Adriamycin-dependent peroxidation of rat liver and heart microsomes catalysed by iron chelates and ferritin: Maximum peroxidation at low oxygen partial pressures

NADPH- and iron-dependent lipid peroxidation of rat heart and liver microsomes was measured in the presence and absence of adriamycin. Lipid peroxidation was enhanced by adriamycin when incubated in air and was increased as the pO2 was lowered, to a maximum of 3-4 times the aerobic level at a pO2 of approx. 4 mm Hg. Fe-ADP, Fe-ATP and ferritin were able to catalyse adriamycin-dependent peroxidation of microsomes under low pO2. Superoxide dismutase and catalase had minimal effect. These results indicate that adriamycin-dependent lipid peroxidation is favoured by the low O2 concentration that exist in active muscle cells and suggest that ferritin could provide the iron catalyst for the reaction.

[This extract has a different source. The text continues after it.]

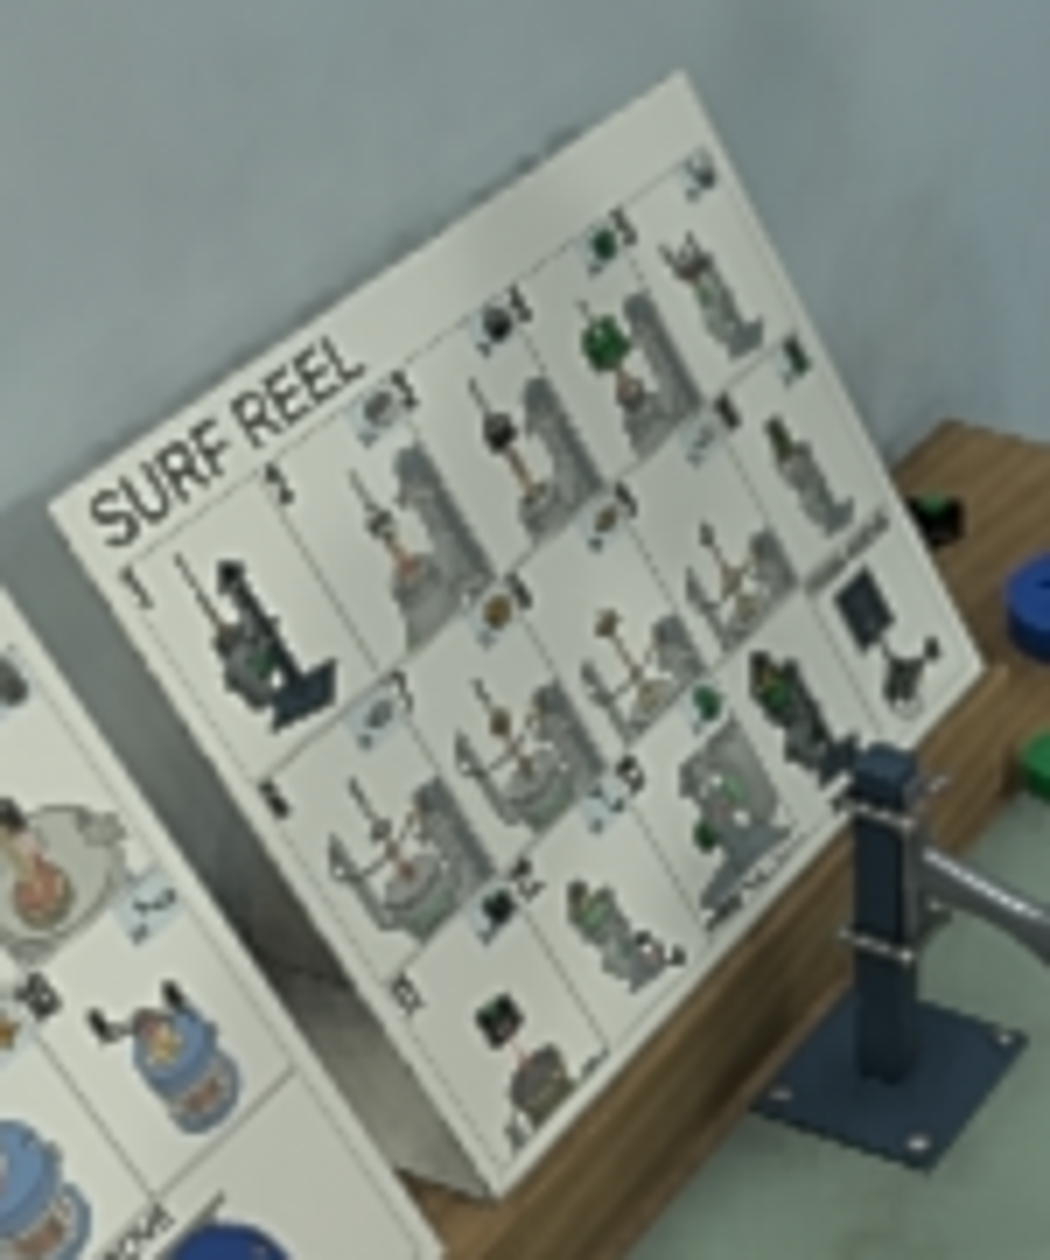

Thiol oxidation and inhibition of Ca-ATPase by adriamycin in rabbit heart microsomes

Incubation of rabbit heart microsomes with Adriamycin and NADPH resulted in the oxidation of approximately 25% of protein thiols and 66% inhibition of Ca-ATPase activity. Thiol oxidation and Ca-ATPase inactivation were iron-dependent and could be catalysed by ferritin. Removal of contaminating catalase revealed that both processes required H2O2 which could be supplied by O2 under aerobic conditions. However, O2- was not involved. Butylated hydroxytoluene (BHT), alpha-tocopherol and beta-carotene inhibited lipid peroxidation of microsomes, but did not inhibit thiol oxidation or the inactivation of Ca-ATPase. Likewise, the hydroxyl radical scavengers benzoate, formate and mannitol were not inhibitory. Glutathione (GSH), however, prevented inactivation of Ca-ATPase. It is concluded that Adriamycin-enhanced redox reactions involving iron and H2O2 are responsible for oxidizing microsomal thiol groups and inhibition of Ca-ATPase. Disruption of Ca transport within the myocyte by this process could contribute to the cardiotoxicity of Adriamycin.